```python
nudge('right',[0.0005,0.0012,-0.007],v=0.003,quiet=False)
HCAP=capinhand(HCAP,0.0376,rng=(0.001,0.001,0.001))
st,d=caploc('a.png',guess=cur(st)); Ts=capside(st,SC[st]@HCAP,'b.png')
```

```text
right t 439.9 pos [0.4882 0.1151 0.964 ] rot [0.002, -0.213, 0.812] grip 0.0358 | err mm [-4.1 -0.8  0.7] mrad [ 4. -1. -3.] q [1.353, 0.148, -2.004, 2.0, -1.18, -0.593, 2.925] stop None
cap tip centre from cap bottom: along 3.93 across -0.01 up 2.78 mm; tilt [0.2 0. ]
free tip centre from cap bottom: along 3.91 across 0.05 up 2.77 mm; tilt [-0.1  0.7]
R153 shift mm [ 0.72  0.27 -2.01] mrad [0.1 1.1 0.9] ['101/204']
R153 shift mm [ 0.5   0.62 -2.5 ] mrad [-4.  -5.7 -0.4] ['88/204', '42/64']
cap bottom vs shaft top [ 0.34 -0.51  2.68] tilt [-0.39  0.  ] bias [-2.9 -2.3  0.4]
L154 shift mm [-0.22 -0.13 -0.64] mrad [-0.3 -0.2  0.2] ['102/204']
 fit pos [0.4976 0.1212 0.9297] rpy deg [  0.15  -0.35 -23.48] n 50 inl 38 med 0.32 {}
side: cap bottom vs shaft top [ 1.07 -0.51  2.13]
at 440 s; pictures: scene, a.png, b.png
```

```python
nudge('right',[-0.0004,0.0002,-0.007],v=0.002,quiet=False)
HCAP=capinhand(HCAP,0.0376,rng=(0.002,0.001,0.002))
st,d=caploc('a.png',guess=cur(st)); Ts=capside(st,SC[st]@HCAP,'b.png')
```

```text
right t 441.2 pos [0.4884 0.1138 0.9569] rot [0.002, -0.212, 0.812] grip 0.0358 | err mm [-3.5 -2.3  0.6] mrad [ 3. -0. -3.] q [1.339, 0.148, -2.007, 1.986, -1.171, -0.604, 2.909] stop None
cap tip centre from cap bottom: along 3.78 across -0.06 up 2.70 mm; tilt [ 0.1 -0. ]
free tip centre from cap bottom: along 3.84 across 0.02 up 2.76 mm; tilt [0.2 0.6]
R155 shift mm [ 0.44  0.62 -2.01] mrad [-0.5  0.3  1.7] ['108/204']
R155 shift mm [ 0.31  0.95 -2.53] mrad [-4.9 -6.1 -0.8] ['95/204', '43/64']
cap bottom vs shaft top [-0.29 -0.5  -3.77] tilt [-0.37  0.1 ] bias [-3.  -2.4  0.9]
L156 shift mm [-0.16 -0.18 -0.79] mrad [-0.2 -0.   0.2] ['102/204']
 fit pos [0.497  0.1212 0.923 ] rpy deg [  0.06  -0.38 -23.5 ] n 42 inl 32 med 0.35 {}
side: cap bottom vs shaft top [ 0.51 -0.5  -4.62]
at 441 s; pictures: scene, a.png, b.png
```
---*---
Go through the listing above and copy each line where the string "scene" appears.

at 440 s; pictures: scene, a.png, b.png
at 441 s; pictures: scene, a.png, b.png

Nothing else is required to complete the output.